The situation got so bad for Knight that, during that 1968 summer of an Ashes series and the D’Oliveira Affair coming to its head, his story appeared in the country’s leading national tabloid Sunday newspaper, the old News of the World. The headline was Why I tried suicide – by Test star Barry Knight. The exclusive disclosed the failure of Knight’s business and marriage as the major causes of his despair.

And it isn’t just the more salacious stories that are missing. There is very little mention in Beyond The Pavilion of the reasons for Knight leaving Essex and joining Leicestershire in 1966, nor any word of what must have been a fascinating episode when Knight and Essex, both heavily lawyered up, faced off before the MCC committee tasked with settling disputes about qualification periods. Knight seems to have been partially successful, in that he missed only the 1967 – there must be quite a story to be told there.

Similarly a couple of years later, still with two years to run on his Leicestershire contract Knight decided, late in the day, not to return to the county from his winter work in Australia for the 1970 summer thus bringing down the curtain on a career which, just the previous season, had seen him playing in five of the summer’s six Tests. There must be a tale or two there as well, and not just the one involving what became of Knight’s car.

Choosing not to relive what are no doubt painful memories is perhaps understandable, albeit disappointing. Less easy to figure out is the lack of detail about the origins of the Australian coaching business. There is some material on the subject, and the name of Allan Border looms large, but my understanding is that Knight’s contributions to the dominant Australian sides of the latter years of the twentieth century went well beyond Border.

So only four stars for Beyond The Pavilion, but only because it doesn’t tell the full story, and the part it does tell is brilliantly done – let’s hope there might be a follow up, and if so that one will certainly be a candidate for a five star review.

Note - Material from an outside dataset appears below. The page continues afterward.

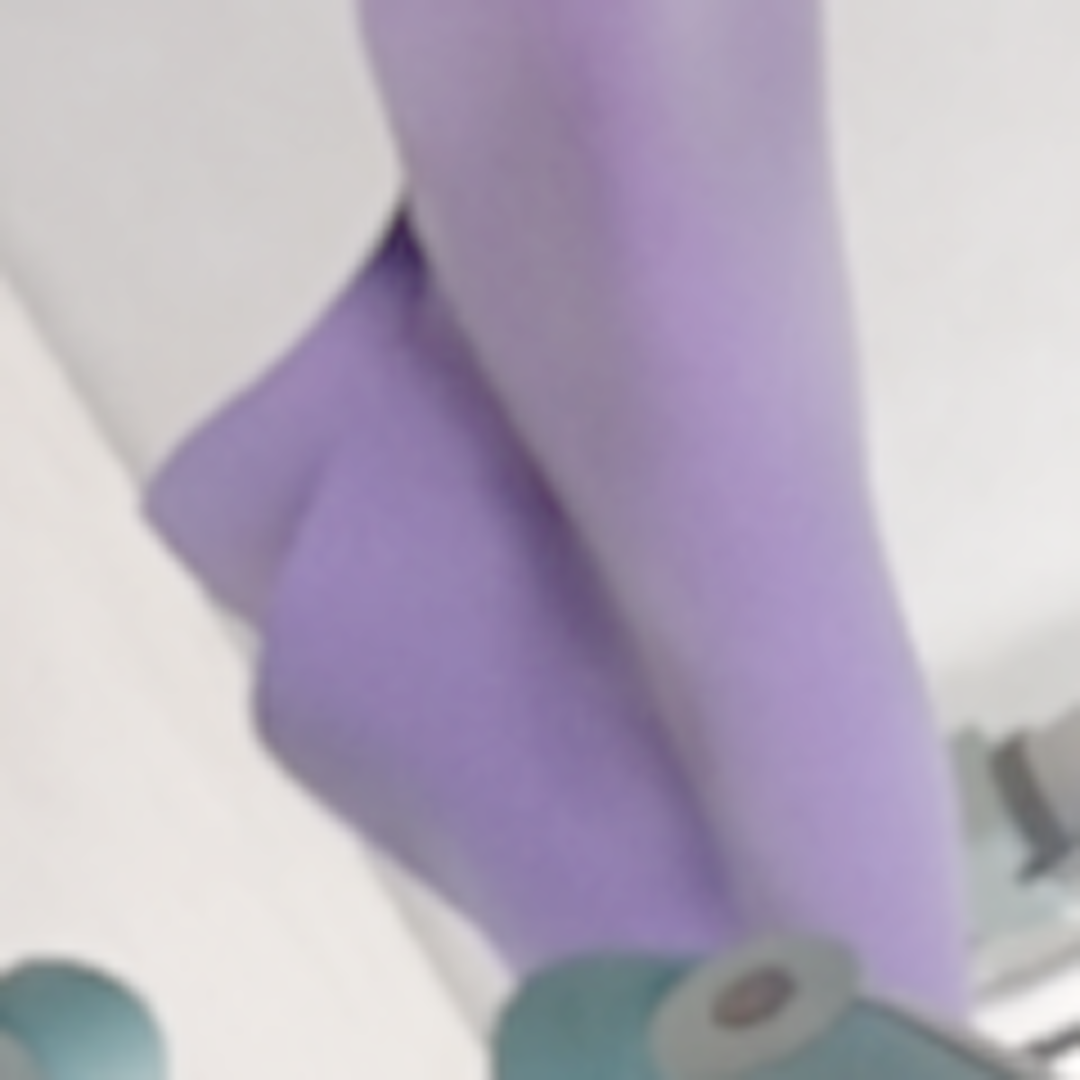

*I am delighted to be able to report that Sir Geoffrey took the trouble to respond to my enquiry about this episode, and he confirmed there is nothing amiss with Knight’s memory.

Comments

Just read this one, and I have to say I found it disappointing. Part of this was the structure: it starts as a conventional memoir, but then jumps all over the place, without warning and without any apparent structure. One minute Barry is paying his dues at East Ham school and being scouted by Trevor Bailey, then he’s in India with the MCC team, with no hint at how he got from one place to the other. That’s OK, but the episodes are so disjointed it’s distracting. A whole chapter is devoted to a hackneyed Fred Trueman anecdote about a game in which Knight never played. There are odd repetitions – we are told several times that Frank Rist kept wicket when Essex played Australia in 1948 (once would have been plenty). But what really spoiled it for me was the sheer number of factual errors, that might easily have been checked. Knight did not play “only one Test” under Peter May’s captaincy – the actual number was zero. There is no team called “Australian Combined Schools” – the team James Packer played for was the “Combined Associated Schools”. It is simply not true that, in the 1950s, it was common for county teams to play “schoolboys” during the holidays – that happened, but it was rare, and the example given in the book is Charles Williams of Essex, who was 21 (and three years out of school) when he first played for Essex. I hate to be a pedant, but does no-one check facts anymore?

I should add that I attended the Barry Knight coaching school for a week when I was 14. He wrote a report on each player at the end of the week. His analysis of my technical flaws with bat and ball was brilliant, absolutely spot-on. Unfortunately, he never got around to telling me how to fix them! I suppose you needed to go back for a second week for that.